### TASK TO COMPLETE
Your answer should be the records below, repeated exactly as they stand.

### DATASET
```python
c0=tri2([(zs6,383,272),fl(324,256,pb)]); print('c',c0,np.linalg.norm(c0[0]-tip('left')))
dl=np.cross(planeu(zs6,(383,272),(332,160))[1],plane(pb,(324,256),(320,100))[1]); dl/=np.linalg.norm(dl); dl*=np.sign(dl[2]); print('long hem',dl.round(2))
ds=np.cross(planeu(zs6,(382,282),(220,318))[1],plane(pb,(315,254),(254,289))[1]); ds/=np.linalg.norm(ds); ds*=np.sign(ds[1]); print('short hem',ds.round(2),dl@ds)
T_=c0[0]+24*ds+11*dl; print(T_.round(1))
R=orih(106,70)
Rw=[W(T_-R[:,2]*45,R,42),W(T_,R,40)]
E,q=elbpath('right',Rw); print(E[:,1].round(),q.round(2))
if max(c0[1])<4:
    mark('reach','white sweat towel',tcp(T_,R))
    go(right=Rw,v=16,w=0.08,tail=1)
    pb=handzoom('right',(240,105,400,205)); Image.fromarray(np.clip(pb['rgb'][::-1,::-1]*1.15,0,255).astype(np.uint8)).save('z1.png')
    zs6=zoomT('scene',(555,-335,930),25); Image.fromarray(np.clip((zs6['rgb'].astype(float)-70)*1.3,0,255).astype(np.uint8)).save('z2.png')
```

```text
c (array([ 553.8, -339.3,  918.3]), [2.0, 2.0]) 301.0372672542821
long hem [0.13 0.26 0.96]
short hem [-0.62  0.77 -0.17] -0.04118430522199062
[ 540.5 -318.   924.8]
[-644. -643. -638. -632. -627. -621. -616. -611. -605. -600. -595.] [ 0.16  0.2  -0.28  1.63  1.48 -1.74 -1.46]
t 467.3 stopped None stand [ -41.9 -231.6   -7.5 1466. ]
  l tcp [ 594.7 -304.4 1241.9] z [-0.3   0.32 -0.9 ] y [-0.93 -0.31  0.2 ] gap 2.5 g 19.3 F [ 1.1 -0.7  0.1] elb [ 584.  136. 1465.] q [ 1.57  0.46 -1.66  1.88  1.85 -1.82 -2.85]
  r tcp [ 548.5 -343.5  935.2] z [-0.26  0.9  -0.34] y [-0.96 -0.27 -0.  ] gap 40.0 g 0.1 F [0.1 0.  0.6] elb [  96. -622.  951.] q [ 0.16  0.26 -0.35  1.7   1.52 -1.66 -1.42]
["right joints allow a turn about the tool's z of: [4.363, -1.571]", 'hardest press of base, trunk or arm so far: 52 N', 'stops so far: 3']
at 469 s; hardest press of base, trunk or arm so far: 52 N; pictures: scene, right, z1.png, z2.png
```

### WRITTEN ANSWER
```python
c0=tri2([(zs6,383,272),fl(324,256,pb)]); print('c',c0,np.linalg.norm(c0[0]-tip('left')))
dl=np.cross(planeu(zs6,(383,272),(332,160))[1],plane(pb,(324,256),(320,100))[1]); dl/=np.linalg.norm(dl); dl*=np.sign(dl[2]); print('long hem',dl.round(2))
ds=np.cross(planeu(zs6,(382,282),(220,318))[1],plane(pb,(315,254),(254,289))[1]); ds/=np.linalg.norm(ds); ds*=np.sign(ds[1]); print('short hem',ds.round(2),dl@ds)
T_=c0[0]+24*ds+11*dl; print(T_.round(1))
R=orih(106,70)
Rw=[W(T_-R[:,2]*45,R,42),W(T_,R,40)]
E,q=elbpath('right',Rw); print(E[:,1].round(),q.round(2))
if max(c0[1])<4:
    mark('reach','white sweat towel',tcp(T_,R))
    go(right=Rw,v=16,w=0.08,tail=1)
    pb=handzoom('right',(240,105,400,205)); Image.fromarray(np.clip(pb['rgb'][::-1,::-1]*1.15,0,255).astype(np.uint8)).save('z1.png')
    zs6=zoomT('scene',(555,-335,930),25); Image.fromarray(np.clip((zs6['rgb'].astype(float)-70)*1.3,0,255).astype(np.uint8)).save('z2.png')
```

```text
c (array([ 553.8, -339.3,  918.3]), [2.0, 2.0]) 301.0372672542821
long hem [0.13 0.26 0.96]
short hem [-0.62  0.77 -0.17] -0.04118430522199062
[ 540.5 -318.   924.8]
[-644. -643. -638. -632. -627. -621. -616. -611. -605. -600. -595.] [ 0.16  0.2  -0.28  1.63  1.48 -1.74 -1.46]
t 467.3 stopped None stand [ -41.9 -231.6   -7.5 1466. ]
  l tcp [ 594.7 -304.4 1241.9] z [-0.3   0.32 -0.9 ] y [-0.93 -0.31  0.2 ] gap 2.5 g 19.3 F [ 1.1 -0.7  0.1] elb [ 584.  136. 1465.] q [ 1.57  0.46 -1.66  1.88  1.85 -1.82 -2.85]
  r tcp [ 548.5 -343.5  935.2] z [-0.26  0.9  -0.34] y [-0.96 -0.27 -0.  ] gap 40.0 g 0.1 F [0.1 0.  0.6] elb [  96. -622.  951.] q [ 0.16  0.26 -0.35  1.7   1.52 -1.66 -1.42]
["right joints allow a turn about the tool's z of: [4.363, -1.571]", 'hardest press of base, trunk or arm so far: 52 N', 'stops so far: 3']
at 469 s; hardest press of base, trunk or arm so far: 52 N; pictures: scene, right, z1.png, z2.png
```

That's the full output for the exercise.